Simon Bartley chaired this session and argued that the industry needs to persuade government to look at the issue of composite companies, but on the issue of employment red tape he said: "The government is not going to roll back legislation that has been put in place largely because of Europe." Also coming up is a new Directive on temporary workers that could see agency labour on the same terms and conditions as directly employed operatives. "Agencies may need to take on a different form," thought Bartley, "otherwise things will go down the illegal labour route with all the attendant health and safety and quality issues."
Some contractors in the audience using agencies were doing their utmost to maintain quality. Limiting the number of agencies to a handful with whom you develop strong relationships seems to be the name of the game.
The accusations with agencies is that they erode quality contracting by not training. This seems open to question. "If we need to train staff, we pass the costs back to the agency – that is in our terms and conditions," says Mike Taylor of Lorne Stewart. "No new person comes on to one of our sites without health and safety training."
An interesting move from Network Rail may precipitate a trend away from agency labour. It is insisting that maintenance contractors have a minimum of 85% direct labour: clearly the company thinks there is a relationship between safety and use of agency labour.
In a health and safety workshop, contractors called for guidance on an issue now reaching epidemic proportions in the south east: the fact that English is the minority language on many sites. Unfortunately, margins in contracting do not allow for interpreters.
The workshop also identified something which rarely comes across in health and safety statistics: it seems that there are more serious lost time accidents in maintenance than new build. "There is more complacency in maintenance," said Taylor, "and electrical isolation is one of the worst areas."
The workshop formula of the conference allowed delegates to concentrate on areas of most concern. The Summit concluded with four conference champions reporting back on what they thought were the most important issues of the day.
Kevin Thomas, GlaxoSmithKline's director of facility investment planning worldwide saw integration as the burning issue. "The industry is fragmented and collaboration is the only way forward," he said. "We have to learn to promote the whole."

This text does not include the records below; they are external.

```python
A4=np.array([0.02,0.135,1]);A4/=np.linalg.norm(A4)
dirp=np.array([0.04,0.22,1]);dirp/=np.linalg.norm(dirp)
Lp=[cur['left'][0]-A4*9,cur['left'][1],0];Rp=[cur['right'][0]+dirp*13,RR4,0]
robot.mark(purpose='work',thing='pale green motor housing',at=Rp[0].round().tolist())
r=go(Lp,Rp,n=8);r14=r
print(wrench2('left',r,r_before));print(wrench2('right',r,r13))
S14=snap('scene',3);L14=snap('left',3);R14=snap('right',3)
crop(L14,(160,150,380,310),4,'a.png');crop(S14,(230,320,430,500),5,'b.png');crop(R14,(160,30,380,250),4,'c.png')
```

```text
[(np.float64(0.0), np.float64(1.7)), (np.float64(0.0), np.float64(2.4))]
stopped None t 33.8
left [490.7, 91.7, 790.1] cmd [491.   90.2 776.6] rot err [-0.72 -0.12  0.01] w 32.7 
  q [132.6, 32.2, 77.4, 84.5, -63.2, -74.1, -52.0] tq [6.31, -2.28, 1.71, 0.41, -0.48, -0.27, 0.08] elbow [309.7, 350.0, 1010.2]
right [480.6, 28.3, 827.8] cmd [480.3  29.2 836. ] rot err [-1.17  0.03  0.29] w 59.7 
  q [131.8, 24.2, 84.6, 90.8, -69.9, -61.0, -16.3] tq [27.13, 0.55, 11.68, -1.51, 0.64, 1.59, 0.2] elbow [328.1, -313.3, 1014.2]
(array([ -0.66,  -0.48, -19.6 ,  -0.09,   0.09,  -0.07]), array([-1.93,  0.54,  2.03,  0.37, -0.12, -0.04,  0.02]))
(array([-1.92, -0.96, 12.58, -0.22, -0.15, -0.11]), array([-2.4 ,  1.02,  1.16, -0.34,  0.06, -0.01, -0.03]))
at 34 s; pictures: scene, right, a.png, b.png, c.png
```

Promotion of engineering as a sexy career option was on the mind of Ruth Kelly of m&e consultants Max Fordham. She saw the need to get into schools early and thought the industry should collaborate to sell itself via the tv, much like successful ad campaigns for the Army and the NHS.
Former Crown House Engineering boss Richard Lumby, now running sister companies at Carillion, wondered whether the m&e sector is embracing diversity; is it capable of attracting the best from other sectors to allow it to sit at the top table in integrated teams? He had been dismayed, while in the sessions on labour issues, that the debate "had appeared to miss the fact that there are opportunities to attract and retain workers from overseas."
CIBSE president Doug Oughton of FaberMaunsell focused on the skills shortage and called for the industry to come together to address the barriers stopping employers taking on more trainees, to take the messages from the day to those not attending, to raise the profile and image of the industry and get a consistent message out there into schools.
That must be the overriding message of the day: more collaboration is needed, in terms of working together in integrated teams to achieve better buildings, and of working together to promote image and career structure holistically rather than along sector-specific lines.